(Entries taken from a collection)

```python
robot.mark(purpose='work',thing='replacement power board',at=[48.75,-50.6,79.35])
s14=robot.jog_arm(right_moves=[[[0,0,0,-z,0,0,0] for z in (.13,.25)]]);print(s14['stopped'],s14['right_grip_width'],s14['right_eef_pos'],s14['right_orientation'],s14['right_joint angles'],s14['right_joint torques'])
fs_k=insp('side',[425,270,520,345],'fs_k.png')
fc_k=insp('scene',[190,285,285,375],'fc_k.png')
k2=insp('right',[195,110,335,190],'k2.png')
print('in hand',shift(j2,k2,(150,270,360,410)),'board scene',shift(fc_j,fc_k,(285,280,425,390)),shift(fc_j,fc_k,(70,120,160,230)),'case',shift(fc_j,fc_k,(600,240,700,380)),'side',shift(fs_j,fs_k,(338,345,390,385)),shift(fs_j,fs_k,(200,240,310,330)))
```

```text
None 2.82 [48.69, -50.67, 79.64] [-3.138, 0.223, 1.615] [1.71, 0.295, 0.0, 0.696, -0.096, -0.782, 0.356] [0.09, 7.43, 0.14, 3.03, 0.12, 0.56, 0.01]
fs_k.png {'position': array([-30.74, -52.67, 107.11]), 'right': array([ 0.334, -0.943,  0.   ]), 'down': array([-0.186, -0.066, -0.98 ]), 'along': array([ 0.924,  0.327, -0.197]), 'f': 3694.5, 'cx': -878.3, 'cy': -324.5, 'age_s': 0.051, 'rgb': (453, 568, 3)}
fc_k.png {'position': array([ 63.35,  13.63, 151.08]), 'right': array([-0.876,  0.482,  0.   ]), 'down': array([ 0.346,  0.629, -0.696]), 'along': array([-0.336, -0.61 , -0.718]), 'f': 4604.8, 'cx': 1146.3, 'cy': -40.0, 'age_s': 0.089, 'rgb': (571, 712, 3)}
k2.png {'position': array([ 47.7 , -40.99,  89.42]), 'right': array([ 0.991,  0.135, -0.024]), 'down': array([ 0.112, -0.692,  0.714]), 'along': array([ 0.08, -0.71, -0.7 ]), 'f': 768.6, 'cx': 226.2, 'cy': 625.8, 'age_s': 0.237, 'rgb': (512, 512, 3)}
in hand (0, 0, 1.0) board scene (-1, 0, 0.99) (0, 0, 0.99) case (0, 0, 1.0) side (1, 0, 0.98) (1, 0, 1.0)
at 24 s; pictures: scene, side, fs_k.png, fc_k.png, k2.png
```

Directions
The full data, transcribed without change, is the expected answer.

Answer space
```python
robot.mark(purpose='work',thing='replacement power board',at=[48.75,-50.6,79.35])
s14=robot.jog_arm(right_moves=[[[0,0,0,-z,0,0,0] for z in (.13,.25)]]);print(s14['stopped'],s14['right_grip_width'],s14['right_eef_pos'],s14['right_orientation'],s14['right_joint angles'],s14['right_joint torques'])
fs_k=insp('side',[425,270,520,345],'fs_k.png')
fc_k=insp('scene',[190,285,285,375],'fc_k.png')
k2=insp('right',[195,110,335,190],'k2.png')
print('in hand',shift(j2,k2,(150,270,360,410)),'board scene',shift(fc_j,fc_k,(285,280,425,390)),shift(fc_j,fc_k,(70,120,160,230)),'case',shift(fc_j,fc_k,(600,240,700,380)),'side',shift(fs_j,fs_k,(338,345,390,385)),shift(fs_j,fs_k,(200,240,310,330)))
```

```text
None 2.82 [48.69, -50.67, 79.64] [-3.138, 0.223, 1.615] [1.71, 0.295, 0.0, 0.696, -0.096, -0.782, 0.356] [0.09, 7.43, 0.14, 3.03, 0.12, 0.56, 0.01]
fs_k.png {'position': array([-30.74, -52.67, 107.11]), 'right': array([ 0.334, -0.943,  0.   ]), 'down': array([-0.186, -0.066, -0.98 ]), 'along': array([ 0.924,  0.327, -0.197]), 'f': 3694.5, 'cx': -878.3, 'cy': -324.5, 'age_s': 0.051, 'rgb': (453, 568, 3)}
fc_k.png {'position': array([ 63.35,  13.63, 151.08]), 'right': array([-0.876,  0.482,  0.   ]), 'down': array([ 0.346,  0.629, -0.696]), 'along': array([-0.336, -0.61 , -0.718]), 'f': 4604.8, 'cx': 1146.3, 'cy': -40.0, 'age_s': 0.089, 'rgb': (571, 712, 3)}
k2.png {'position': array([ 47.7 , -40.99,  89.42]), 'right': array([ 0.991,  0.135, -0.024]), 'down': array([ 0.112, -0.692,  0.714]), 'along': array([ 0.08, -0.71, -0.7 ]), 'f': 768.6, 'cx': 226.2, 'cy': 625.8, 'age_s': 0.237, 'rgb': (512, 512, 3)}
in hand (0, 0, 1.0) board scene (-1, 0, 0.99) (0, 0, 0.99) case (0, 0, 1.0) side (1, 0, 0.98) (1, 0, 1.0)
at 24 s; pictures: scene, side, fs_k.png, fc_k.png, k2.png
```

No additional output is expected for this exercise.